Ao chegar ao local do encontro, a vítima teria sido obrigada a entrar no carro em que estariam Myro e dois agentes que participavam da empreitada delituosa. 

O ofendido acrescentou que, após certo tempo de deslocamento, os indivíduos pararam o carro e um deles afirmou que iriam libertar as vítimas. 

De acordo com o relato, após o indivíduo contar até três, o depoente saiu do carro, passou por trás do porta-malas, correu em direção ao mato e se jogou. No momento em que corria, a vítima teria ouvido disparos de arma de fogo, que continuaram enquanto se jogava no mato. 

A vítima aduziu que, logo após se jogar no mato, se levantou e tentou sair correndo. Ao olhar para trás a vítima teria visto um dos autores correndo em sua direção no mato. 

O ofendido esclareceu que, após virar novamente de frente para o mato e começar a correr, escutou mais três disparos. O depoente teria corrido até que começou a afundar em um brejo existente no local, onde permaneceu afundado em silêncio por alguns minutos. 

Posteriormente, a vítima chamou por Myro, não obtendo resposta, saiu do mato e retornou para a estrada, constatando que os autores já teriam saído e que o corpo de Myro estava caído. 

Um PM narrou que, juntamente com seu colega, estavam indo atender outra ocorrência quando, no caminho do Rio Morto, perceberam um indivíduo desesperado fazendo sinais no meio da rua. De acordo com o depoente, o referido indivíduo, vítima sobrevivente, falava que o primo dele havia sido baleado e que haviam sofrido um sequestro. 

Outro policial afirmou que estavam em patrulhamento, quando foram acionados por um popular, acenando para viatura parar.
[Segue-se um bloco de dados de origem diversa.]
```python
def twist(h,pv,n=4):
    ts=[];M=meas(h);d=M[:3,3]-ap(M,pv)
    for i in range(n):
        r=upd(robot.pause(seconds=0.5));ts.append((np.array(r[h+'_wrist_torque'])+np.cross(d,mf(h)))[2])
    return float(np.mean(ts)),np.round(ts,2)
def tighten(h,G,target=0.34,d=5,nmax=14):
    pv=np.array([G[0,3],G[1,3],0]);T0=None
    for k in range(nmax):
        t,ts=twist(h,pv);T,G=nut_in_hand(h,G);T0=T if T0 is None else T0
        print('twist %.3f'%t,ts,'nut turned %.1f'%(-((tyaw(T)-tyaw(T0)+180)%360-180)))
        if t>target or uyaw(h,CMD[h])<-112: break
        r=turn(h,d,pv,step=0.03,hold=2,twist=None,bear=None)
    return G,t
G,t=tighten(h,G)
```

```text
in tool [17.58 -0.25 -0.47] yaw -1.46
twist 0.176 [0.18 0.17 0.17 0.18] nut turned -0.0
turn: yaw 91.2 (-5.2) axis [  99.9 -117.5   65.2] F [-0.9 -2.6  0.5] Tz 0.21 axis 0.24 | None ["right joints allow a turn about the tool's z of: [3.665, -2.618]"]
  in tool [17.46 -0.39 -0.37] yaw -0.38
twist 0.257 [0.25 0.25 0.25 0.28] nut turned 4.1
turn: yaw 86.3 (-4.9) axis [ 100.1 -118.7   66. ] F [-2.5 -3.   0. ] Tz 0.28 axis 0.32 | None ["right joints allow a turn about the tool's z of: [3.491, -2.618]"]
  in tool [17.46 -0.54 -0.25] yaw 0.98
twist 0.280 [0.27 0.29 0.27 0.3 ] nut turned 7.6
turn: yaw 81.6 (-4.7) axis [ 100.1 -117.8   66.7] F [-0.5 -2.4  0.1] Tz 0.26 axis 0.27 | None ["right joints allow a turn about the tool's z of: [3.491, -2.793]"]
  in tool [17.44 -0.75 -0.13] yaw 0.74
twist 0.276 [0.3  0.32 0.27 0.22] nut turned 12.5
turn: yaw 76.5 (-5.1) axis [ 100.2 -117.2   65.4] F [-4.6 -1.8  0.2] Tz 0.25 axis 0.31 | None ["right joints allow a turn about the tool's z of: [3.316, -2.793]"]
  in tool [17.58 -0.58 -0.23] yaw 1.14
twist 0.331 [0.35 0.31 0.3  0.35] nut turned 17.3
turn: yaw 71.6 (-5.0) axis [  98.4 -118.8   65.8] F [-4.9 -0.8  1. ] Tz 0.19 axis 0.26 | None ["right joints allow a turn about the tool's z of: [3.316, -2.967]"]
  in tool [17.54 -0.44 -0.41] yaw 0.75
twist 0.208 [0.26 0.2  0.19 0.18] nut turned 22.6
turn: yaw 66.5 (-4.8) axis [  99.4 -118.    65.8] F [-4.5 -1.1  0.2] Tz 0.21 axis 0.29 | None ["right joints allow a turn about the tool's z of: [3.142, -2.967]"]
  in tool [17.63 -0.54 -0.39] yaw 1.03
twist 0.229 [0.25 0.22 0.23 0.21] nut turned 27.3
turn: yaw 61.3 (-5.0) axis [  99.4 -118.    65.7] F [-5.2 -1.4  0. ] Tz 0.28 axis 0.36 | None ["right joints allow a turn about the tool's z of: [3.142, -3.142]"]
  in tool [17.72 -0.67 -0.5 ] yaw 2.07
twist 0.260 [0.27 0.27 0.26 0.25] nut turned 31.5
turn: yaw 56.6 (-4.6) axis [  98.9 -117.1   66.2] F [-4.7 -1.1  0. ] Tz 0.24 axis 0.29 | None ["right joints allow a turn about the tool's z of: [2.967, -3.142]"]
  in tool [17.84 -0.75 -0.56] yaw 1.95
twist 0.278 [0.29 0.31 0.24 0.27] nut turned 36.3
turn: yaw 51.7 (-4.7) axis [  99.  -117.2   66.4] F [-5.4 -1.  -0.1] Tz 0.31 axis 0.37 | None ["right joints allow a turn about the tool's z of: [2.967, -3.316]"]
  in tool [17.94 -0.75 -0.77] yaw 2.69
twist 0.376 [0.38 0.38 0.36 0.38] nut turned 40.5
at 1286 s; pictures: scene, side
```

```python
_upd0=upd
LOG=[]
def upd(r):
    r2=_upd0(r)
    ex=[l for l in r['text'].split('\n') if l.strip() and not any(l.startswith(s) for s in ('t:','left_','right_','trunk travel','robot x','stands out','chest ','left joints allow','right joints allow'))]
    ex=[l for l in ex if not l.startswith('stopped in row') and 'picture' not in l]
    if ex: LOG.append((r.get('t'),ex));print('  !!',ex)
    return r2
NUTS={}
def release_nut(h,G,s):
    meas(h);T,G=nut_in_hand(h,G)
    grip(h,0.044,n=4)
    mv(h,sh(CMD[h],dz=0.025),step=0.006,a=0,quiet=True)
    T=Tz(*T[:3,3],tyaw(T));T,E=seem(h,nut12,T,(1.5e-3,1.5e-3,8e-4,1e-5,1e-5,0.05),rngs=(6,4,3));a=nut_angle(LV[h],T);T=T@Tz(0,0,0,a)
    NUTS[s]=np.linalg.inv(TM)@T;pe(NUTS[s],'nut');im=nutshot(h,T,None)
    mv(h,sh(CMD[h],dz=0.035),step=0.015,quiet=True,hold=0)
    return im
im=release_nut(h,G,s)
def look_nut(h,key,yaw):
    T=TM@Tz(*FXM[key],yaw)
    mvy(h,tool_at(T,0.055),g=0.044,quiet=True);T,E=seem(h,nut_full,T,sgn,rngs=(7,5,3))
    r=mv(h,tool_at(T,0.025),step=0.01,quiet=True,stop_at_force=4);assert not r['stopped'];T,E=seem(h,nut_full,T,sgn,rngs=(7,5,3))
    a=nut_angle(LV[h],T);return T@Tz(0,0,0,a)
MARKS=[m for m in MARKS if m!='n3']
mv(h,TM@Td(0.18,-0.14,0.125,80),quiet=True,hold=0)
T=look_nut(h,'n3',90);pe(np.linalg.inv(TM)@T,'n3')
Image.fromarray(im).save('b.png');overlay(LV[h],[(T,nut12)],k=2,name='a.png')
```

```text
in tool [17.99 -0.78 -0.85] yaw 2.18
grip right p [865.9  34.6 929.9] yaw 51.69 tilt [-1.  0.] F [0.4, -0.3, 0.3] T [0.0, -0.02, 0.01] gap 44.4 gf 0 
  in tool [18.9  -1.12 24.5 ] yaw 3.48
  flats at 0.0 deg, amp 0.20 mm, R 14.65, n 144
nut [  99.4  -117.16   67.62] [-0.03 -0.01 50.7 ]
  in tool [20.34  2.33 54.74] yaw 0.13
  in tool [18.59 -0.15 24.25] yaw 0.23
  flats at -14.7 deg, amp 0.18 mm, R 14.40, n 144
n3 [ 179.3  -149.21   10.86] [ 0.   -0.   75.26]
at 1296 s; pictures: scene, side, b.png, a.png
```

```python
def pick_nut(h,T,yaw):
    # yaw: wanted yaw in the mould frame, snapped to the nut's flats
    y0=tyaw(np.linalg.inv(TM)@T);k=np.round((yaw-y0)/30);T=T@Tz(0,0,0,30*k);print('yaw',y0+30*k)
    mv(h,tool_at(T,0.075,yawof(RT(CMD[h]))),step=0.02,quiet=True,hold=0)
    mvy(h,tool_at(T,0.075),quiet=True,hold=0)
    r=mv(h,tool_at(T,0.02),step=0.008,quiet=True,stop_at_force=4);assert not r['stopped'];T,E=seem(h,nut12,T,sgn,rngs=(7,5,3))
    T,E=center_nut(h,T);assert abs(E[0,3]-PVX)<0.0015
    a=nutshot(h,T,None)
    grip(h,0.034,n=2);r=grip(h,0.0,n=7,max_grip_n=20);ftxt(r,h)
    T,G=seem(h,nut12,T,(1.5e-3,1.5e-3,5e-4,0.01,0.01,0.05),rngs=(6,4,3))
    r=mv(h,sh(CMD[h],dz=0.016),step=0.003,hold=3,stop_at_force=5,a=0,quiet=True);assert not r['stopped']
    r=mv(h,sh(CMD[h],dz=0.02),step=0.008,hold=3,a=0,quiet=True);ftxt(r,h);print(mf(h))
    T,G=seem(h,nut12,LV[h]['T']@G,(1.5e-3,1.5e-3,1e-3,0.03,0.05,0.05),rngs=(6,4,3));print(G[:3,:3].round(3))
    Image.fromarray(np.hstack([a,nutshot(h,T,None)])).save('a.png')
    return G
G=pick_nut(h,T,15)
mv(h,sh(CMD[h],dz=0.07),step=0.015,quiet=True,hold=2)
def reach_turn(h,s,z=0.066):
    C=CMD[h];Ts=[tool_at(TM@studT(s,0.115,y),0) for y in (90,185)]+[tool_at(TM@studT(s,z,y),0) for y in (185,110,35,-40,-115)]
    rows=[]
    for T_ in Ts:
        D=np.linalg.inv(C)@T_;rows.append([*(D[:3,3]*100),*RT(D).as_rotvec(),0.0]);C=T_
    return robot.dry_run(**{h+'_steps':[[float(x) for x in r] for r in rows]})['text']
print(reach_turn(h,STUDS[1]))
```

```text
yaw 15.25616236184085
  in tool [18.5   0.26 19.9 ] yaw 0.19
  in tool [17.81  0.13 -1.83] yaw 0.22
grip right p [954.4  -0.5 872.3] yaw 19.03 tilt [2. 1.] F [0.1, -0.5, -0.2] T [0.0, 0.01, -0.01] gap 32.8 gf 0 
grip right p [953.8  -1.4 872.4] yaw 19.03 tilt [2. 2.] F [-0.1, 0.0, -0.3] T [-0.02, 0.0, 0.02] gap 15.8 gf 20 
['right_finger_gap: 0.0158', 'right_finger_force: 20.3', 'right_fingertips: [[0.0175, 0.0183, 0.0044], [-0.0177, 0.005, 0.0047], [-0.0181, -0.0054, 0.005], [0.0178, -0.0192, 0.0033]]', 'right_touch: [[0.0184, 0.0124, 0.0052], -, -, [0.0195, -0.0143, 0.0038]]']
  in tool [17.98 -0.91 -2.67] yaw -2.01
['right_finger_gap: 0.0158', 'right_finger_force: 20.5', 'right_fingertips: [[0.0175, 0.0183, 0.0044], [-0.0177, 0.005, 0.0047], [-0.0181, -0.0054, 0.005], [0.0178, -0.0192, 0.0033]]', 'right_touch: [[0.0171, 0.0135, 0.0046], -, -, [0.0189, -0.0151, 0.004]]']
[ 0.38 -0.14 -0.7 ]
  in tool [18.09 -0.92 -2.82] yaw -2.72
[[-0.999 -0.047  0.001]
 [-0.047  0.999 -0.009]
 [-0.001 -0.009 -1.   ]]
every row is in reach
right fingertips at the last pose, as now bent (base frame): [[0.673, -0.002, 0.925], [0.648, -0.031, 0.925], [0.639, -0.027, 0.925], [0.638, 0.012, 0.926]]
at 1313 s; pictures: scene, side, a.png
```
A testemunha alegou que o popular dissera que havia acontecido uma tentativa de homicídio. Acrescentou que, ao chegar no local indicado, se deparou com a vítima sobrevivente, que relatou que teriam sofrido um sequestro relâmpago e que os agentes os teriam deixado lá e ordenado que saíssem correndo. A vítima ainda teria lhe dito que somente escutou os disparos e adentrou o mato. 

A vítima Pedro Arthur de Oliveira Marques, em seu depoimento, aponta o acusado José Fabiano como sendo um dos autores de toda a empreitada delituosa, que teria culminado com os disparos efetuados contra ela e contra Miro. 

 A vítima esclarece que, no momento em que tentava fugir no mato, conseguiu visualizar o acusado correndo em sua direção, tendo escutado, em seguida, mais disparos de arma de fogo. 

Ademais, as imagens obtidas pelas gravações de vídeo da câmera de segurança do estacionamento de shopping, armazenadas em mídia , indicam que o acusado teria participado da abordagem da vítima fatal. 

José Fabiano Bruno Santiago, em seu interrogatório, confirma parcialmente seu envolvimento na empreitada delituosa. Entretanto, ressalta que não atirou nas vítimas, que não tinha ciência do pretendido resultado morte e que não atuou com dolo de matar. 

Afirma que um conhecido, apelidado ´Bomba´, teria o contatado para que realizasse delito patrimonial. Alega o acusado que a suposta vítima Pedro seria o mentor de toda a empreitada delituosa que resultou na morte de Myro. 

Disse que Pedro quem efetuou os disparos que atingiram a vítima fatal. 

Sua defesa alega que o acusado agiu em legítima defesa, aduzindo que a vítima teria iniciado a briga que resultou em sua morte.